Solo leaned back. “That makes sense. It does. One of the factors we used was choosing worlds that produced certain types of matériel that are valuable in times of war and times of peace. That would correspond to a certain degree to the types of goods Alderaan was importing after it banned all its weapons. Can you run the numbers on our projections again, substituting trade with Alderaan for what we had?”

Wedge gave him a smile. “Already did. And guess which system, discounting the ones we’ve already visited, jumps to the top of the list? Vahaba.”

“Vahaba.” Solo smiled. “If we can get the
Falsehood
repaired fast enough, we can dangle it like bait for Zsinj again. All right, Nelprin, Donos, thanks for coming. Loran, I need you for a moment more.”

Donos rose, offered a salute, and was the first one out the door.

When the three pilots were gone, Solo turned to Wedge. “If Zsinj wouldn’t come in at Kidriff to get me, he won’t come in anywhere. He’s just too conservative. Protecting
Iron Fist
all
the way. So if we can’t get
Iron Fist
close enough to a gravity well to trap it for a while, we need to bring a gravity well to
Iron Fist
.”

Wedge frowned. “Meaning what? An Interdictor cruiser?” Those vessels, uncommon even in the Imperial fleet where they were most prevalent, possessed gravity-well generators that, when activated, could keep all vessels within range from entering hyperspace.

“That’s right.”

“Does Fleet Command have one available for you?”

“No,” Solo said. He turned to Face. “That’s where you come in.”

“Uh-oh,” Face said.

“I’m going to set up an appointment between you and your Imperial admiral buddy. I want you to go ask him for an Interdictor.”

Face said, “Begging your pardon, sir, but you’re crazy enough to be a Wraith.”

Solo grinned. “Until you’ve crewed with me for a few years, kid, you have no idea what ‘crazy’ means.”

14

Tonin decided that it might be a good thing to be the King of the Droids.

He was now a mighty leader, in command of hundreds of utility droids aboard
Iron Fist
.

He had modified many of them, with magnetic treads replacing their wheels, so that they might maneuver on the outer hull of the vessel. They clustered at the engines and the hyper-comm antennae, using their internal tools to chew and splice their way into external system ports and accesses.

More moved within
Iron Fist
at Tonin’s commands. Some were in the engine compartments. Others had spliced into the computer data cables. One was now in the security system that monitored Lara’s quarters; it fed modified recordings of her to the observers, so she could do whatever she pleased in her quarters while they saw only footage of her sleeping. Others dragged cables and dataports through the walls, giving Lara access to more and more secure portions of the ship and the computer archives.
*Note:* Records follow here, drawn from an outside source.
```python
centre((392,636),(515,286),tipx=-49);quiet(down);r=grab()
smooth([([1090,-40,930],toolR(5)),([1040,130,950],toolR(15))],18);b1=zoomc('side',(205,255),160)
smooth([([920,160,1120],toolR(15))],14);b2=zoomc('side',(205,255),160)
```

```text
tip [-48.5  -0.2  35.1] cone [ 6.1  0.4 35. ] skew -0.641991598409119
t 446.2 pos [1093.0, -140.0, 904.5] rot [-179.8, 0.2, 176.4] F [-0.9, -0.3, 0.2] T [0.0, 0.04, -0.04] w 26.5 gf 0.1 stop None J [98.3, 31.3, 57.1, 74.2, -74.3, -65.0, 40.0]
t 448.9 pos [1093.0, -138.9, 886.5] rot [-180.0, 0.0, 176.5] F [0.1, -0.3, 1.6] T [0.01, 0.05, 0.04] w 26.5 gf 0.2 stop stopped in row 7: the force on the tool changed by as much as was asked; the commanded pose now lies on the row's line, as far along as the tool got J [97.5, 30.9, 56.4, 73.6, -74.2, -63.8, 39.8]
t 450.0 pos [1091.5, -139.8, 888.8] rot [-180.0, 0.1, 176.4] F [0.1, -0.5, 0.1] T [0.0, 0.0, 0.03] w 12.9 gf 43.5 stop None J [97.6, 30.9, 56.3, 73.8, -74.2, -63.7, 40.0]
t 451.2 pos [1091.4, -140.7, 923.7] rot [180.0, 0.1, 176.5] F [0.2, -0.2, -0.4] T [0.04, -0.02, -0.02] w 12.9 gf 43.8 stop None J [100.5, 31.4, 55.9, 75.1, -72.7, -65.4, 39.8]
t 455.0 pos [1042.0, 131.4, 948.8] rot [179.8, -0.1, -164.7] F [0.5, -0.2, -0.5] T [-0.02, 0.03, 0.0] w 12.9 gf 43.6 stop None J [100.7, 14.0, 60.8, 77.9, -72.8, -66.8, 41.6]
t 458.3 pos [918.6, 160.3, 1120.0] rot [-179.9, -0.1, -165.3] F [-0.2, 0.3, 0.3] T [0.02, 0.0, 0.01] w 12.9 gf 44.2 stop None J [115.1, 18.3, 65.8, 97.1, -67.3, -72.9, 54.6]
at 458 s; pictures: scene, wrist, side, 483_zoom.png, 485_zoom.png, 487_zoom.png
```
Even so, half of the utility droids Tonin commanded confined themselves to ordinary ship’s functions … for Tonin had to make sure the ship’s central computer didn’t notice a sudden drop in the utility droid population. If droid MSE-6-P303K
spent its day doing Tonin’s bidding, droid MSE-6-E629L would spend half its day doing the duties assigned by the ship’s computer, then would visit one of the special interfaces Tonin had had installed at points in the ship, assume the identity of MSE-6-P303K, and spend the other half of its day doing that droid’s duties.